Sciencemadness Discussion Board

Equilibration, Intramolecular/Hamiltonian energy

aplrt - 24-11-2010 at 11:56

I was wondering if someone here could help with the physical interpretation of my data. I have performed a molecular dynamics simulation and calculated/plotted the intramolecular energy and the Hamiltonian energy (total energy including my 'heatbath') during the equilibration stage. Why is the Hamiltonian energy decreasing over time, whereas the intramolecular energy is increasing ? I was told that this has something to do with the total energy remaining constant, but I couldn't fully grasp the explanation.

Also, what happens if the intramolecular potential energy is 'too small' or 'too large' ?

Thanks for any help.

[Edited on 24-11-2010 by aplrt]

[Edited on 24-11-2010 by aplrt]

watson.fawkes - 24-11-2010 at 13:03

Quote: Originally posted by aplrt  
I was wondering if someone here could help with the physical interpretation of my data. I have performed a molecular dynamics simulation and calculated/plotted the intramolecular energy and the Hamiltonian energy (total energy including my 'heatbath') during the equilibration stage. Why is the Hamiltonian energy decreasing over time, whereas the intramolecular energy is increasing ? I was told that this has something to do with the total energy remaining constant, but I couldn't fully grasp the explanation.
There's barely enough information to say much anything at all here, really, except a few generalities.

One thing is immediately obvious to me, though. If you have a heat bath, it's not part of your Hamiltonian function. A heat bath is a term of art for a constant temperature reservoir that can source or sink arbitrary amounts of heat energy. Its energy is not bounded. Each value of the Hamiltonian is bounded; that's what it means to be a function. So your heat bath is not represented in that function.

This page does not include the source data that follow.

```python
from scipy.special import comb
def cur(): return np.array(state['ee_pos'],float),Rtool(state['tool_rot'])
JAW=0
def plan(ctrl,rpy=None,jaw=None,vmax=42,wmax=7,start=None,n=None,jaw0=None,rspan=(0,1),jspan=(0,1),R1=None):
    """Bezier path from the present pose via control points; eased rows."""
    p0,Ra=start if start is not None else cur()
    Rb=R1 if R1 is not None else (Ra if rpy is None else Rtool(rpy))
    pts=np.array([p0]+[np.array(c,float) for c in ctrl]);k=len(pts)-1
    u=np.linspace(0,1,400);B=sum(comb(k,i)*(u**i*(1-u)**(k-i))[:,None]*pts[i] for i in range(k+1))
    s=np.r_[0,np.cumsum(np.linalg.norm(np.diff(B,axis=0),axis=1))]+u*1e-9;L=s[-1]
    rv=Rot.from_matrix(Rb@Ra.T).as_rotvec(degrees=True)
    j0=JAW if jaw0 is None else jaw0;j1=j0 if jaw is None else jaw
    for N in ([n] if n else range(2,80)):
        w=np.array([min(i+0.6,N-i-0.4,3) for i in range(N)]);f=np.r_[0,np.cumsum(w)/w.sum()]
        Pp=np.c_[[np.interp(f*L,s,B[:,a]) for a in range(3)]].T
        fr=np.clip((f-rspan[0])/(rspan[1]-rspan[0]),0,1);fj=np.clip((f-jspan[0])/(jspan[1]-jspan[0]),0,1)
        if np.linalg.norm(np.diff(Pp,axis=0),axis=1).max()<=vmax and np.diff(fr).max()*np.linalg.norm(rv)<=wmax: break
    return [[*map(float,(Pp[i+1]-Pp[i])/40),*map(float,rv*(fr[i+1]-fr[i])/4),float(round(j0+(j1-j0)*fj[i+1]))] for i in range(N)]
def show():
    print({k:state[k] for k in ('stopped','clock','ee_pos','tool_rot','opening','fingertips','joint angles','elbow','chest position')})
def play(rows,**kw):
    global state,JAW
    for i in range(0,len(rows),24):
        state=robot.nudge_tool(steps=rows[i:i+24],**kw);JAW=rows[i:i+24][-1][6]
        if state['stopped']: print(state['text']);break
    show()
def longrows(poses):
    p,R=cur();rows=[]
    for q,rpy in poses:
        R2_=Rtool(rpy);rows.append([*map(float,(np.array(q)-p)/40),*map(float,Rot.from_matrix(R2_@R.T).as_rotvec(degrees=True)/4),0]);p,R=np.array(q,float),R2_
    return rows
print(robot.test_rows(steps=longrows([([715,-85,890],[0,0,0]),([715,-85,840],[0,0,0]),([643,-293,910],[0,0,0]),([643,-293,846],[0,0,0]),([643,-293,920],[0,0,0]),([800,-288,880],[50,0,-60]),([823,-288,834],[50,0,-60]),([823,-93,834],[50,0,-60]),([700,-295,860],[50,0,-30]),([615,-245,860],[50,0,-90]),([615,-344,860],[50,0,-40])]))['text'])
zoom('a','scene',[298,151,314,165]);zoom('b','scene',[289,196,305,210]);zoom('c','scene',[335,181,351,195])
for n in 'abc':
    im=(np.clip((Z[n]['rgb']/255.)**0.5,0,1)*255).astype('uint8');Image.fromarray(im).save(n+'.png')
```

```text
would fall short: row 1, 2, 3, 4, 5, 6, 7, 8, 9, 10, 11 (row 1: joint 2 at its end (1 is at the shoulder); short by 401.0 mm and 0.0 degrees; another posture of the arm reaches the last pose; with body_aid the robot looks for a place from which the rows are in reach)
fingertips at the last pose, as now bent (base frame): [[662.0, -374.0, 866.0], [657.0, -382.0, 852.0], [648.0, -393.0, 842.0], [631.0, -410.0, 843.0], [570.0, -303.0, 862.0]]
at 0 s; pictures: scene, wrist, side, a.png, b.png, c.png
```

With that problem out of the way, if your Hamiltonian function is decreasing, that means that the system is losing energy to its environment. In other words, your reaction is exothermic. Non-constant Hamiltonians are typical for non-adiabatic processes.

If your intramolecular energy is increasing, it means that your enthalpy is increasing, assuming constant pressure and volume, not that I should really assume that, given that you didn't say anything about either.

Now it's mighty unusual to have both enthalpy increase and an exotherm if you start at the equilibrium temperature, which leads me to believe that your reactants are starting effectively above that temperature, or in some other non-generic initial condition you haven't stated.

I'm giving you the benefit of the doubt that the simulation is sound in the first place. This may well be overgenerous, given how little you've said about it.

aplrt - 24-11-2010 at 13:26

Thank you for your reply. Unfortunately it was not of much help, as I had apparently not described the simulation well enough. I had omitted the information as I was hoping for a general relation, but here goes.

The simulation is not of a reaction, it was simply a simulation of water molecules, with an initial configuration that I've gradually relaxed through equilibration. This was a microcanonical ensemble (i.e. fixed NVE), where I have also held the temperature constant by velocity scaling followed by the Nosé-Hoover method in the second equilibration step (which is the one of relevance to this question).

This is what I have been told: "Remember that the Hamiltonian is the total energy of the system including the 'heat bath' ".

watson.fawkes - 24-11-2010 at 13:46

Quote: Originally posted by aplrt  
This is what I have been told: "Remember that the Hamiltonian is the total energy of the system including the 'heat bath' ".
Then you'll have to explain what's going on, because it makes no mathematical sense. It might be something in the software itself.

aplrt - 24-11-2010 at 14:07

I assume it has to do with the software - this is actually the only 'definition' of the Hamiltonian mentioned in the instructions. If we say like this, ignoring what they have named it, the Hamiltonian in the software is the "total energy of all particles and the heat bath". I have been asked to describe how the Hamiltonian is behaving during equilibration, I can see that it's decreasing and would like to know why (taking into account that the intramolecular energy is increasing). In the very vague explanation I was given, the atoms are initially vibrating with a low energy. The 'temperature' of the vibration increases due to the input from the kinetic energy, resulting in that other degrees of freedom in the system should decrease in temperature over time in order to maintain constant energy. I'm not even sure if this explanation is accurate, but does it make sense ?

watson.fawkes - 24-11-2010 at 16:10

Quote: Originally posted by aplrt  
I assume it has to do with the software - this is actually the only 'definition' of the Hamiltonian mentioned in the instructions. If we say like this, ignoring what they have named it, the Hamiltonian in the software is the "total energy of all particles and the heat bath".
I can't really help you. There is no such thing as the total energy of a heat bath. I don't know what this software is actually doing, nor what they think they mean by their Alice in Humptyland terms.